Приятная и даже сладострастная дрожь предвкушения пробегает по собранию, когда председатель встает, чтобы открыть оргию. Каждый настраивает себя, как скрипач, подкручивающий колышки скрипки, на то, что он считает правильным тоном признательности; и почти затаив дыхание. И председатель говорит: «Какие бы разногласия ни разделяли нас по другим предметам, я абсолютно убежден, и я не колеблюсь заявить о своем убеждении самым ясным образом, что мы с энтузиазмом и полностью согласны по одному пункту», причем пункт заключается в том, что такой-то человек или такая-то работа — величайший человек или величайшая работа такого рода во всей истории человеческого рода. И хотя этот пункт совершенно недопустим на пустой желудок, хотя это, по сути, вопиющая ложь, все сразу лихорадочно поддерживают его, либо пронзительными членораздельными криками, либо глубоким нечленораздельным гулом, либо шумами, производимыми ударом плоти о плоть, или слоновой кости о дерево, или стали о хрусталь. Шум огромен. Председатель превращается в сакраментального жреца или философа с удивительной проницательностью и мужеством. И каждый говорит себе: «Я не настроил себя достаточно высоко», и приступает к дальнейшей настройке. И в каждом сердце мысль: «Это грандиозно! Ради этого стоит жить! Только это истинная награда за старания!» И корпоративная душа экстатически размышляет: «Эта работа, или этот человек, наш, благодаря нашей признательности и нашему энтузиазму. И он, или она, наш исключительно». И, поскольку душа и тело связаны вместе в теснейшей симпатической близости, все те осторожные диспептики, которые до сих пор избегали опасности, немедленно надевают мужество, как великолепную одежду, и заказывают самые крепкие напитки и самые длинные сигары, которые может предложить заведение. Реальный мир исчезает в нереальности; завтрашний день теряется в вечности; только момент и иллюзия реальны.

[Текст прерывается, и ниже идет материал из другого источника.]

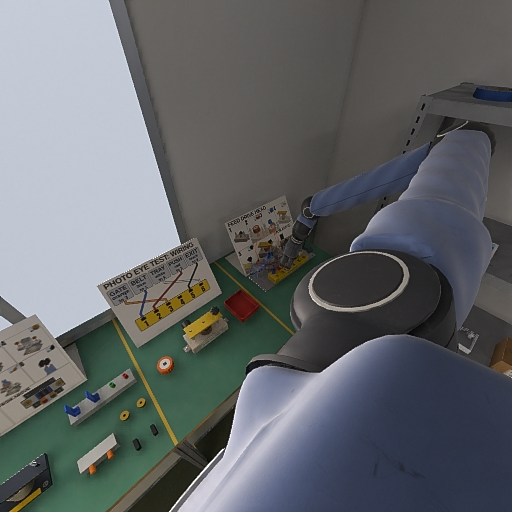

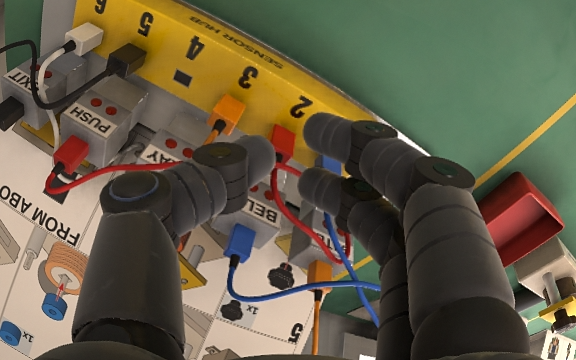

Ключ к настроению следует искать не столько в речах, сменяющих друг друга, сколько в аплодисментах. Ибо аплодирующие не находятся под влиянием чувства ответственности или не становятся самосознательными из-за публичности. Они могут быть естественными, и они таковы. Какой страх может помешать им мгновенно перевести свои эмоции в звук? По аплодисментам, если вы раб и не участвующий, вы можете скорректировать свою слишком добрую оценку людей в массе. Заметьте, как самое возмутительное преувеличение, самая грубая лесть, самая банальная банальность, самый глупый оптимизм получают самое громкое одобрение. Заметьте, как любая оговорка вызывает падение температуры. Заметьте, как самые маленькие шутки схватываются жадно, как червь молодой птицей. И всегда замечайте девичью сентиментальность, вечно бьющую ключом, этих сильных, твердолобых мужчин, чья привычка — пословично высмеивать сентиментальность женщин.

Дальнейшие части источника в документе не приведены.